Life, Nostalgia

& Everything has Changed

tumblr_nf73hmbTB51qaobbko1_500For the past few weeks I’ve been dying to write, to express what I have been feeling, however I haven’t had the time, or maybe, maybe I was scared. Either way, as I listen to this 8tracks playlist all curled up in my bed, I realized that I am finally ready to say what I’ve had such a strong desire to share.

Now, I know no one may read this, let alone care about what I have to say, but I’ve had quite a few realizations recently and I just hope to pass them down to whoever reads my personal blog. That’s really why I’ve been blogging since middle school, I want to inspire others to make changes in their lives that maybe I’m too afraid to make or to pass on whatever knowledge I’ve gained to whoever is willing to listen. But I guess that’s what we all really want – to save others from making the same mistakes we’ve already made, or at the very least, to help others heal after they made an all too familiar mistake.

That’s all beside the point though.

I’ve been doing a great deal of reflecting over the past few weeks. To put what I’ve realized in the simplest – and most cliché – of terms is that everything has changed.

Best friends became strangers. Dreams turned into lost hopes. Back up plans shifted to the forefront.  Goals fell to the wayside.

Nothing is going according to plan. I mean, I graduated from college back in May – as I was supposed to – but after that, everything just started to come apart at the seams. How I dreamed for post-grad life to be is not how it is shaping up at all.

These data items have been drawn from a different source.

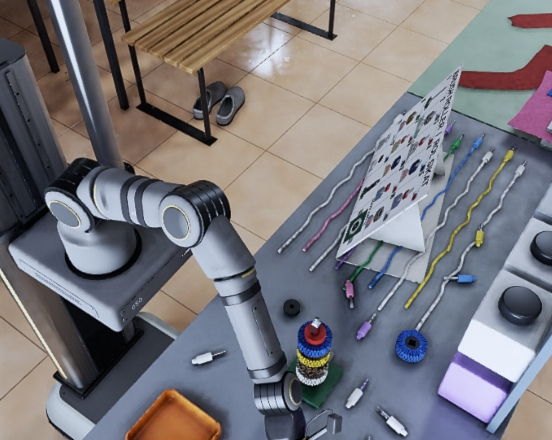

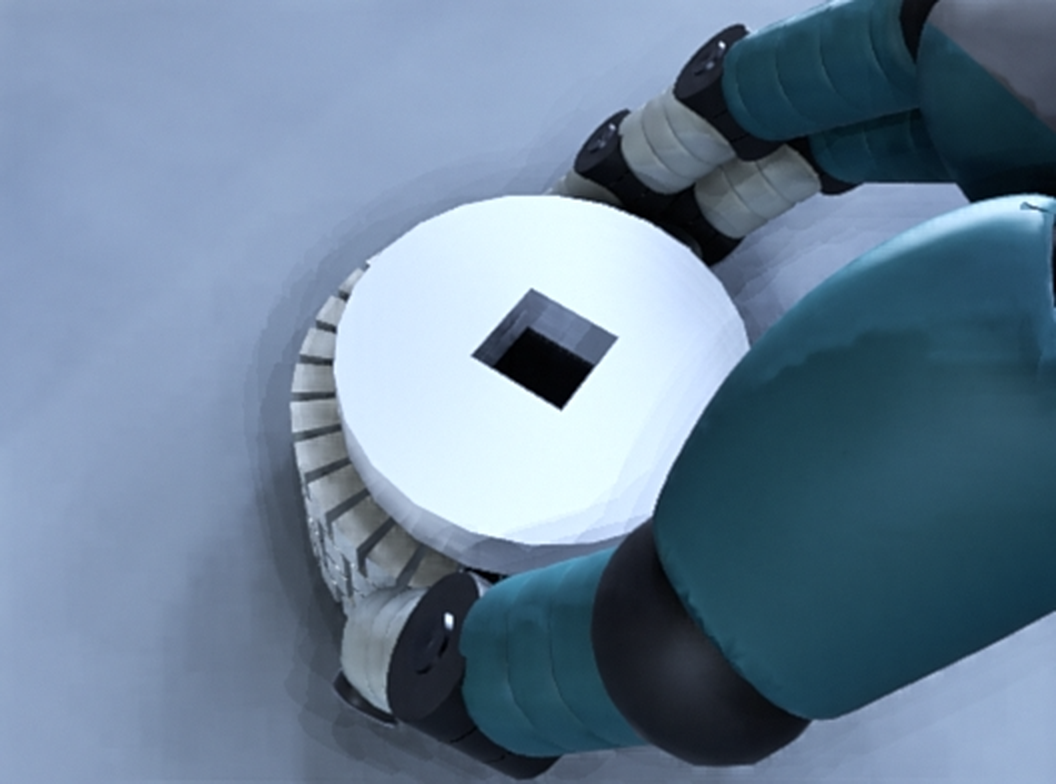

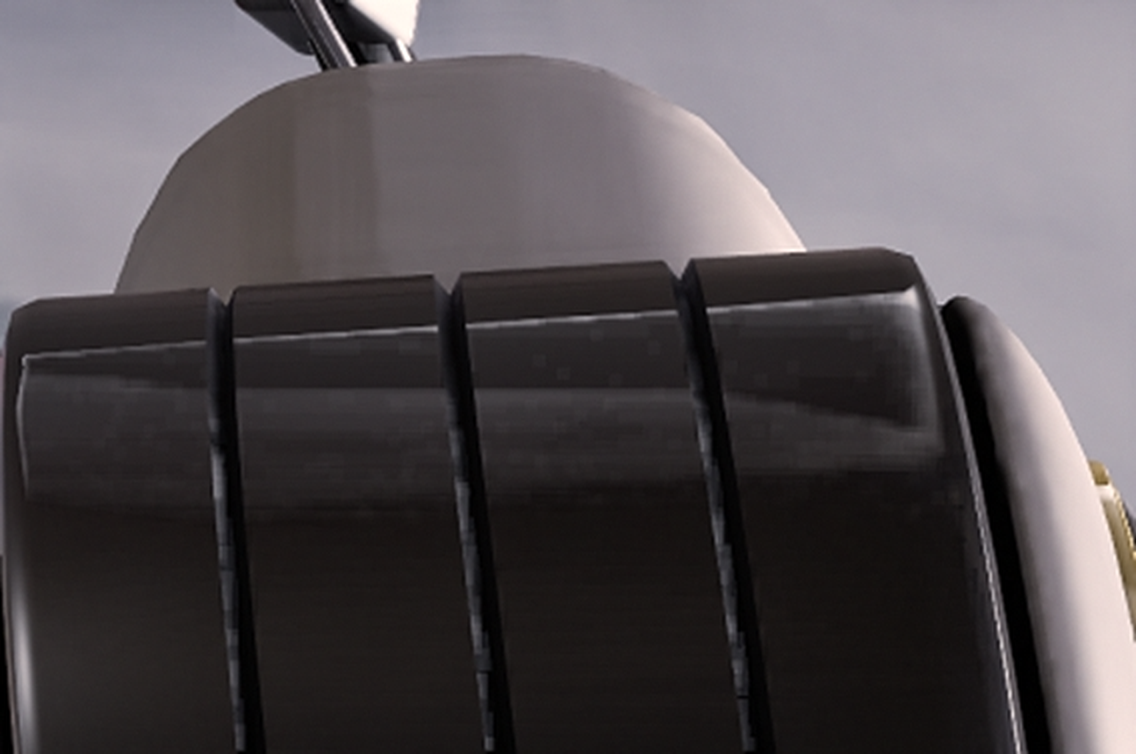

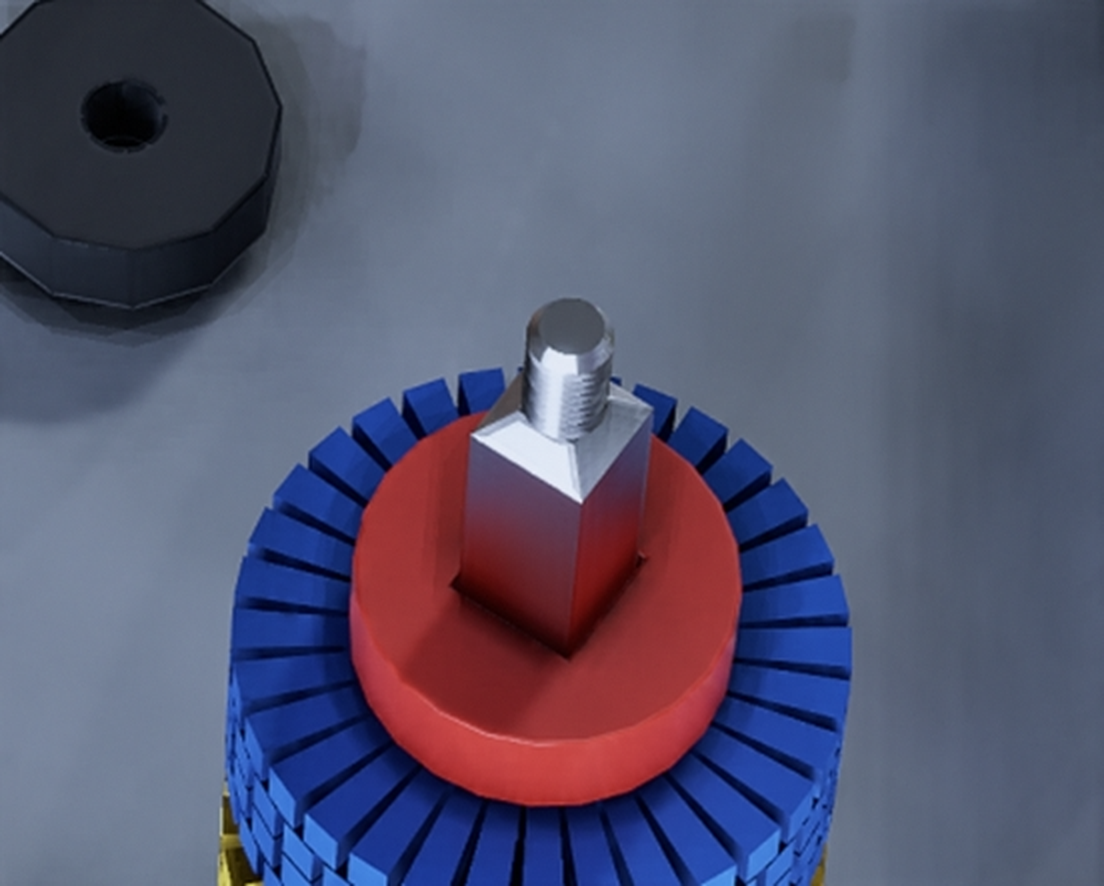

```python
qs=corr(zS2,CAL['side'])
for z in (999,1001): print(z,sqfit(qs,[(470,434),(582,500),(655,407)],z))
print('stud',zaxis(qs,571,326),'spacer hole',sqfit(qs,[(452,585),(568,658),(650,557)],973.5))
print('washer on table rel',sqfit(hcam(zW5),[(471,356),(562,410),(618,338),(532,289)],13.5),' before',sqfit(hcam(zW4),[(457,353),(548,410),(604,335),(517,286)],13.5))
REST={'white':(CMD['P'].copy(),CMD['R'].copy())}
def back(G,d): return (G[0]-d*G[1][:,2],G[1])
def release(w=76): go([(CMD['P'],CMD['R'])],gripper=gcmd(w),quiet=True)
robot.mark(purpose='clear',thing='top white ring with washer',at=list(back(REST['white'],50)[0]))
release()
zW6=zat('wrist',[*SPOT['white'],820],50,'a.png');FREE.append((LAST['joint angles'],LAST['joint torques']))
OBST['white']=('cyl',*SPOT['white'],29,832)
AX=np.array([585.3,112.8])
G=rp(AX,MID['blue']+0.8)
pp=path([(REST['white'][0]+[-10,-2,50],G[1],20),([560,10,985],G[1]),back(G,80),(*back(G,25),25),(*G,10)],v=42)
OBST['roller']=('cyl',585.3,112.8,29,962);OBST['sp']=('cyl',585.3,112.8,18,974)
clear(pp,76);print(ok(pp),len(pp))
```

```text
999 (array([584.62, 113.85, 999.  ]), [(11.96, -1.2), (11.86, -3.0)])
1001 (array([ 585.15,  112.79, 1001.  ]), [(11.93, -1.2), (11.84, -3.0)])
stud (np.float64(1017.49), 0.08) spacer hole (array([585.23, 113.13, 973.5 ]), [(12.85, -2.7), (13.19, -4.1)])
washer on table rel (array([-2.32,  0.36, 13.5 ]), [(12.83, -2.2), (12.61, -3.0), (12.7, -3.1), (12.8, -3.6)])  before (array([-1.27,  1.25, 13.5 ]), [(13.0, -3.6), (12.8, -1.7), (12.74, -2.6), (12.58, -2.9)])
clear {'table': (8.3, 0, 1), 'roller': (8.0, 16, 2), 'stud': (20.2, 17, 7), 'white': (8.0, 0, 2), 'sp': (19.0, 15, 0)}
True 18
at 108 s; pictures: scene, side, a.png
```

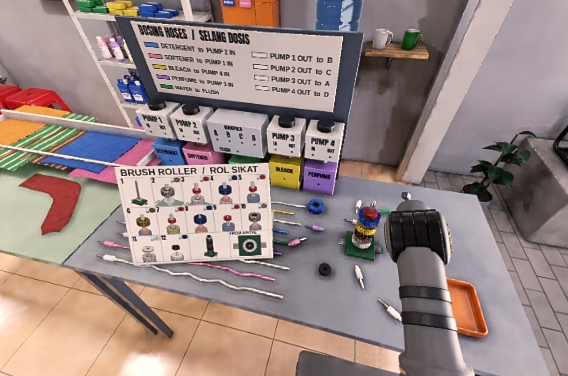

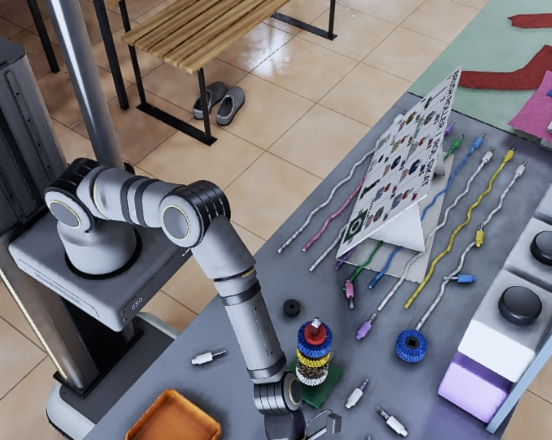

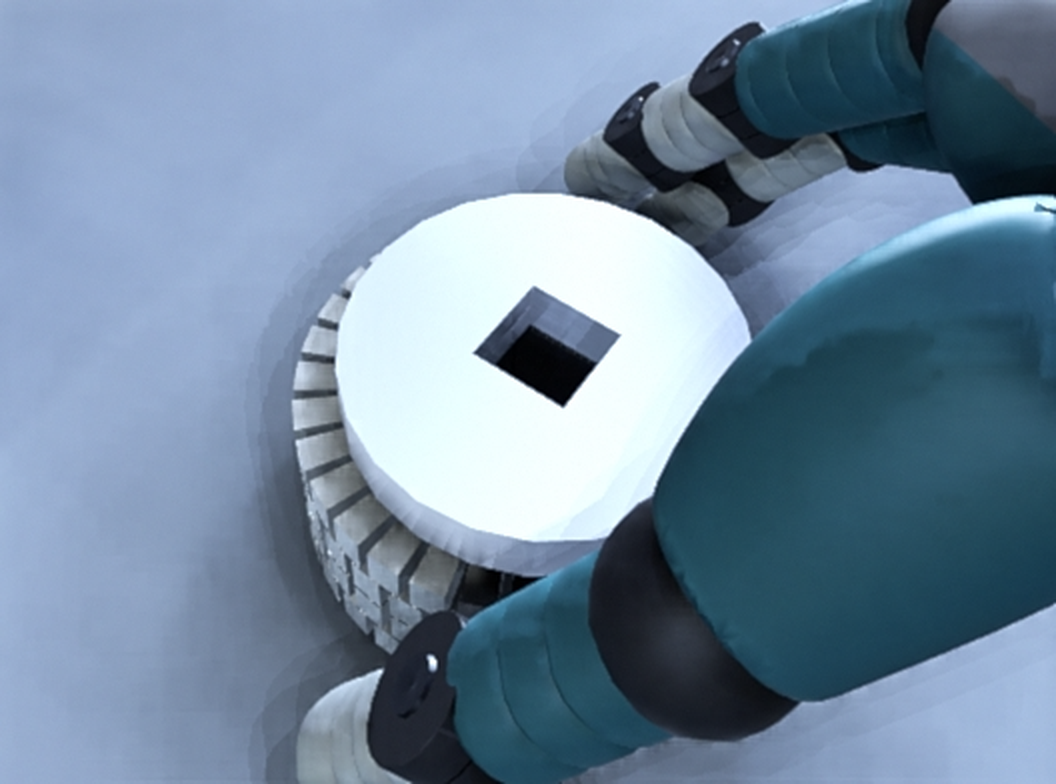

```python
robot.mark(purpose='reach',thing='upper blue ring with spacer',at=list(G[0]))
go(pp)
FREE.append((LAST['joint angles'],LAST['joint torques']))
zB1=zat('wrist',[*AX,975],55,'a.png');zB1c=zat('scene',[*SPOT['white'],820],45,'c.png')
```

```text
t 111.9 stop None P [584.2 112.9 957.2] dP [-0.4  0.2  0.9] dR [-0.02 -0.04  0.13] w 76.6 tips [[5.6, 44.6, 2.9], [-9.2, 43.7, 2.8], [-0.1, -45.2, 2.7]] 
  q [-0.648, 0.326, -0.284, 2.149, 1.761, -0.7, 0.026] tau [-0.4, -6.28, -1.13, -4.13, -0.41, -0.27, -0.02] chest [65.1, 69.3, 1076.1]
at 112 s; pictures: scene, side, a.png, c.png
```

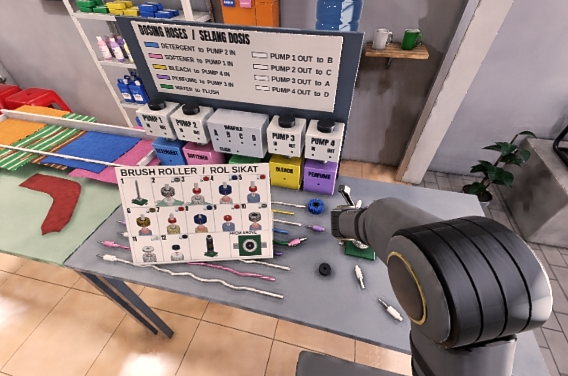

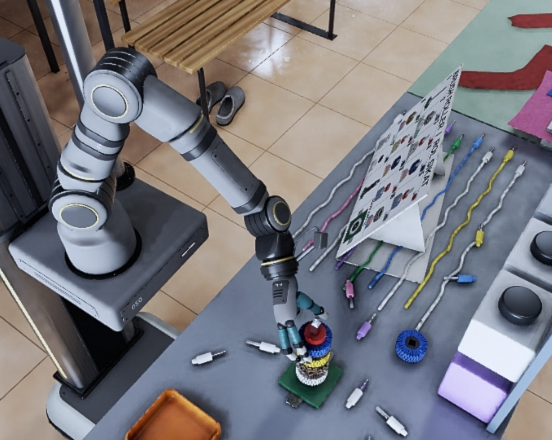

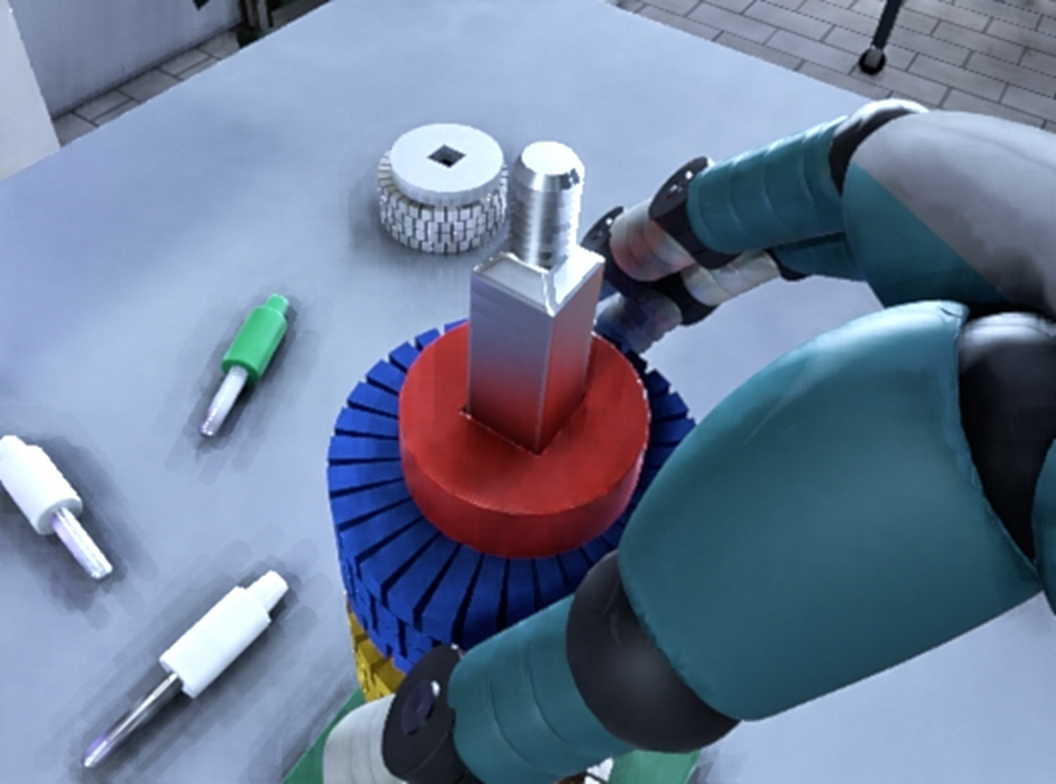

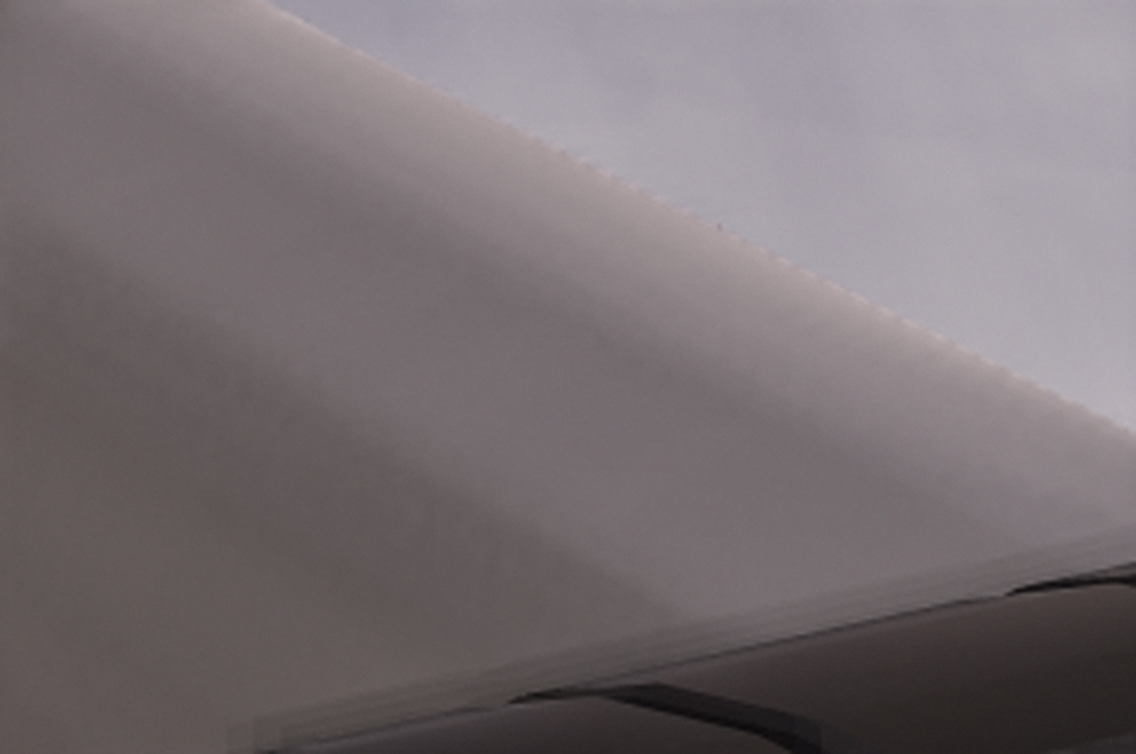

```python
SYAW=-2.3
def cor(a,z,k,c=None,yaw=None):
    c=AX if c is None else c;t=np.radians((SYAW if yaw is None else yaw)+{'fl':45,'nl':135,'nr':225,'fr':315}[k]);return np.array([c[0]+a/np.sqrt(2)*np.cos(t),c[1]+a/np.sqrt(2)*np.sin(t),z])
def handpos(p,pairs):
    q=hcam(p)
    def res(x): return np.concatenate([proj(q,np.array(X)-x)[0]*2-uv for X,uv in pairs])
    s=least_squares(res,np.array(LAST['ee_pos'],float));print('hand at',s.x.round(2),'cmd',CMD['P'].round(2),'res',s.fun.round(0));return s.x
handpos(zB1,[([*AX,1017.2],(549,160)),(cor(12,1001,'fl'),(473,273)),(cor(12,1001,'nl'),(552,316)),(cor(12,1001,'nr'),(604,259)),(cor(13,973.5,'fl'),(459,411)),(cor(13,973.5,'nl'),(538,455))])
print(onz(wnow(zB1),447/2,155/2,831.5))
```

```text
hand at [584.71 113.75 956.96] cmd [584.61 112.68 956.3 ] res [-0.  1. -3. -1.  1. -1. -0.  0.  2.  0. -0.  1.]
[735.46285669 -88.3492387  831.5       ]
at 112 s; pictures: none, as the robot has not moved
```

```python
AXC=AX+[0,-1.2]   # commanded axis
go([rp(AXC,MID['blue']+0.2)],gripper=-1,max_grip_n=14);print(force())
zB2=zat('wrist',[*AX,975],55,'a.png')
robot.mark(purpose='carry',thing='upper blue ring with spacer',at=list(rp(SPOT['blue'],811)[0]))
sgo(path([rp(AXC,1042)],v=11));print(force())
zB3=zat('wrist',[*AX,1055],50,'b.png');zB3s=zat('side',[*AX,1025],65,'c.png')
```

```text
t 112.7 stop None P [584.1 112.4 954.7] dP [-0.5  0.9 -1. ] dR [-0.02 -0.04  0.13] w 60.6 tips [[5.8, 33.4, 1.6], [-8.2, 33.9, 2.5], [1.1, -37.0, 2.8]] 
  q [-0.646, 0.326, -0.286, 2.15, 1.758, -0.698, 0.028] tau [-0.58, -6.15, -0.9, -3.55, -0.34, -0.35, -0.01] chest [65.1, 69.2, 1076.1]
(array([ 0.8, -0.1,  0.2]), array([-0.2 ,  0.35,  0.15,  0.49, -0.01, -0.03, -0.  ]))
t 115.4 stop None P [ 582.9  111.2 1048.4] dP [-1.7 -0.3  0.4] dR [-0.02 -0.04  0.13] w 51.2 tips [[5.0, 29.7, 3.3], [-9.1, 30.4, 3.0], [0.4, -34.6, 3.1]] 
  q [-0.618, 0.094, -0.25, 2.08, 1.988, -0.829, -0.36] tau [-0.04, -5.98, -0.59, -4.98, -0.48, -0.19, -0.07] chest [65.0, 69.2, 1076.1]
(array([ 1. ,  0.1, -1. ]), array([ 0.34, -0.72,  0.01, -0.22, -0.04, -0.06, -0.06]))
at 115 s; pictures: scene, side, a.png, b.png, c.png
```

I’ve settled in so many aspects of my life – why? Because once one aspect started to go awry, I feared the rest would as well. So now, I’m stuck. The things that I thought would never happen have begun to.

Even though I’ve grown so much since May – I mean, the girl who walked across that stage is nowhere to be found – there’s still plenty about myself and my life that I wish were different. And I know that no matter how much I “wish,” nothing will change until I “do.”

It’s hard to “do” though when it seems that no matter how hard you try, what you want is not going to pan out. But that’s just life. Life is rough, challenging, and never ever what you expect it to be. In between throwing curveballs, life is tripping you up in other ways too. Everything could be going swell, but then that other shoe finally drops and you’re left wondering, “What the hell did I do to deserve this.”

I know you’re questioning this post now – I thought she said she had new life lessons to pass on – well don’t worry, the time has finally come to do that.

While I’ve been left wondering since graduation, “What the hell did I do to deserve this,” I’ve realized that there’s another way to view that question. Instead of thinking about what I did to deserve this, I need to focus on what I didn’t do.

Let me explain with an example from over the past seven months.

My best friend bailed on me in August without a word. I discovered through an Instagram post that we were no longer best friends, let alone friends (or even acquaintances for that matter). Immediately I ran down a list of shit in my head I possibly could have done to make her hate me, to make her despise me so much as to not even talk to me about ending the friendship.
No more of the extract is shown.